If there was ever any question that Charlie Harmon’s memoir about his brief employer and mentor Leonard Bernstein might have been an overstatement, a kind of hyper-inflated vision of the kind of near mental-breakdown he suffered while working with the Maestro, you need only read Bernstein’s elder daughter’s memoir, published the same year, to perceive how extreme it all was.     

 

    If the genius creator of American music, the wonderfully erudite teacher of younger and older American audiences of how music worked, the brilliant conductor who charmed an entire generation of US and international audiences with his ability to convey the musical nuances of so many great composers throughout the centuries, he was also a truly psychological mess of desperate needs, stalking down young and older men for sexual pleasure, sloppily kissing everyone, including his daughters, with tongue-in-mouth frontal assaults, drugged-out with uppers and lowers constantly as he marched through a musical assault that charmed and, sometimes, shocked the entire cultural world.

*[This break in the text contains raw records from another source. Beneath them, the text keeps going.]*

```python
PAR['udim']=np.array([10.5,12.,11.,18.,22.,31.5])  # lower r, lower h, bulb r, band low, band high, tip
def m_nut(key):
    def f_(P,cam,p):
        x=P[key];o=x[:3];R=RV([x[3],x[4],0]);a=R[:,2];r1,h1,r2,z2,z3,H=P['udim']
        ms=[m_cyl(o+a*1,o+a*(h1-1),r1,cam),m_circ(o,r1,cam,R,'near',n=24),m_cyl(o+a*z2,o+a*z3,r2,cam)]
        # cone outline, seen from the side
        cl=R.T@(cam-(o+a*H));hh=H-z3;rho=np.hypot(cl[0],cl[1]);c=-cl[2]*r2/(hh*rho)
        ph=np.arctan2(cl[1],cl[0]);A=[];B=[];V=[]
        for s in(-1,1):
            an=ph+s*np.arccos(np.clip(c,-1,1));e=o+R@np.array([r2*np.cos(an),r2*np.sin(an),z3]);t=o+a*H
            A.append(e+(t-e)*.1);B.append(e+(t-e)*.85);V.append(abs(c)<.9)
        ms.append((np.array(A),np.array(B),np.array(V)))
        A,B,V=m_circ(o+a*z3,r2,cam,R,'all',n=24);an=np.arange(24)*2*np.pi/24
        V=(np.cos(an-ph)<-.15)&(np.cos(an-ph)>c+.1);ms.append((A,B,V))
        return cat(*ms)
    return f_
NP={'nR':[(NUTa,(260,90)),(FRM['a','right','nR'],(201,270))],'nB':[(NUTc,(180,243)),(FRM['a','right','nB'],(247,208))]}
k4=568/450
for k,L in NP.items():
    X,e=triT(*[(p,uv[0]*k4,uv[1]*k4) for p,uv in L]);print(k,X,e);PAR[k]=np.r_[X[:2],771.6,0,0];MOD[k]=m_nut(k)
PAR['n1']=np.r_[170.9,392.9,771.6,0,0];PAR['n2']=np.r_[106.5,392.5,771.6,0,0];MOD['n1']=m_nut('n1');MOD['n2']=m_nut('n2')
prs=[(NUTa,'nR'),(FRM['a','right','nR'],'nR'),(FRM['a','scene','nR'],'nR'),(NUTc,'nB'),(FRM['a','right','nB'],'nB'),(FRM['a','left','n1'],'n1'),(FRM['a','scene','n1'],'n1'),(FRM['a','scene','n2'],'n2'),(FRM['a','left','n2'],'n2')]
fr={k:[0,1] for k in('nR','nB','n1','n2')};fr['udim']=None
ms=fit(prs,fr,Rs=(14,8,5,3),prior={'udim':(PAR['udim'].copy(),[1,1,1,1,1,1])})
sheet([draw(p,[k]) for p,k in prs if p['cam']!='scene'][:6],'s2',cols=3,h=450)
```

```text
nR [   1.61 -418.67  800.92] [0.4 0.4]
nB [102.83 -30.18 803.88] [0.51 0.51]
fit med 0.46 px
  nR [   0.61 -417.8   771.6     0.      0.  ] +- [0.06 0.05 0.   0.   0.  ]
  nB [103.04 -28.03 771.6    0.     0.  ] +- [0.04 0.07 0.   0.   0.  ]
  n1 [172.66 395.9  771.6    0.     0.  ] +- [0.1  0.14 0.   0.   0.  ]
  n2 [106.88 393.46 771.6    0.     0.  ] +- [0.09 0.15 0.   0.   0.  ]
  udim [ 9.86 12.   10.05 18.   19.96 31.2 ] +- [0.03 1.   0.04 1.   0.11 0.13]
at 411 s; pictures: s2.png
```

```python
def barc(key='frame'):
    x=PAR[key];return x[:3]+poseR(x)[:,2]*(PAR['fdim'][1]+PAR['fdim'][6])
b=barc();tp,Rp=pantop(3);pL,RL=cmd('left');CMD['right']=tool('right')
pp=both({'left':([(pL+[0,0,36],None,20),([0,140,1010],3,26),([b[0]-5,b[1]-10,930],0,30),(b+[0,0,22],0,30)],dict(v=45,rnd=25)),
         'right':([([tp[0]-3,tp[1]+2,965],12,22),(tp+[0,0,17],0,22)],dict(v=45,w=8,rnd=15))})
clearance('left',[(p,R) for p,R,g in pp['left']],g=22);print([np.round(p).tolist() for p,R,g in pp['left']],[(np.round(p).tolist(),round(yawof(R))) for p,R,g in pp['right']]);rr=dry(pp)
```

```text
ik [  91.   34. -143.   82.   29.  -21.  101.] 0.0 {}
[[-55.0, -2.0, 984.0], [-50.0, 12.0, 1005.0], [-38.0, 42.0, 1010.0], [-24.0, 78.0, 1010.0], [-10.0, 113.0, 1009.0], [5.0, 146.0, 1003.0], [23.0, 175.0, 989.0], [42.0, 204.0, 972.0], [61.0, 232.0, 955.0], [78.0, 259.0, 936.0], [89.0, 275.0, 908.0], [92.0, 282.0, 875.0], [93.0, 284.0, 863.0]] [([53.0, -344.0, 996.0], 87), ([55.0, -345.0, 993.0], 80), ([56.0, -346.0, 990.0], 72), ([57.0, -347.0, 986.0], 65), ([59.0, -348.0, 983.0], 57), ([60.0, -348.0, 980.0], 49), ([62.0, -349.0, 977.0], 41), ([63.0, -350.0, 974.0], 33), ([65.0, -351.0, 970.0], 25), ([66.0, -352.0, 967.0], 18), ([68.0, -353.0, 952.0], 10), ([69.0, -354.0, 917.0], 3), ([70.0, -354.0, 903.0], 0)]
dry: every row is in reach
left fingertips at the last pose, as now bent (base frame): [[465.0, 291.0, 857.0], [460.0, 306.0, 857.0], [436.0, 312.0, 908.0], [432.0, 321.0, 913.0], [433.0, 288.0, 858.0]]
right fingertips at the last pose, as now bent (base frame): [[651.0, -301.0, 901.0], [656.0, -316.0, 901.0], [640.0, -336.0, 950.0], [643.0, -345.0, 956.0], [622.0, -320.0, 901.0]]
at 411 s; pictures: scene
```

     If may admirers such as Jackie Kennedy might breathlessly bow to his larger-than-life persona, others, as even Jamie Bernstein admits, played with him wildly as children in a kind of adult sand-pile, including his sister Shirley, his brother Burton (called affectionately BB throughout the book), and a pageant of famous figures that would be impossible to list—unless you wanted an index of figures longer than the index to this book—which include Adolph Green, Betty Comden, Mike Nichols, Lauren (Betty) Bacall, Lillian Hellman (who later broke with her father after her failed contributions to Candide), Richard Avedon, Stephen Sondheim, Arthur Laurents, Aaron Copland, Stephen Schwartz, Seiji Ozawa, Michael Tilson Thomas, and endless other celebrities and hangers-on—whom this young girl, her brother Alexander, and her younger sister Nina had to endure, while still enjoying the circus into which they had been born.

 

     And then there was their beautiful Chilean-born mother, actress, painter, talented wife-of-the-Maestro, Felicia Montealegre Bernstein, who kept, during her life, everything at even keel, overseeing their overstuffed and dramatically absurd household with her nanny, and long-time friend, Julia, who kept the family together even after Felicia’s early death. If Bernstein described himself to Harmon as Mississippi Mud, we now perceive his as a kind of strange Mississippi Merman, who sang sangfroid’s that might have been right of Wagner to absolutely everyone he might have ever met, complicating the lives of his family and, despite his deep love and need for his children, smothering them with an impossible-to-bear love-hate relationship that draws tears to one eyes even to read about it.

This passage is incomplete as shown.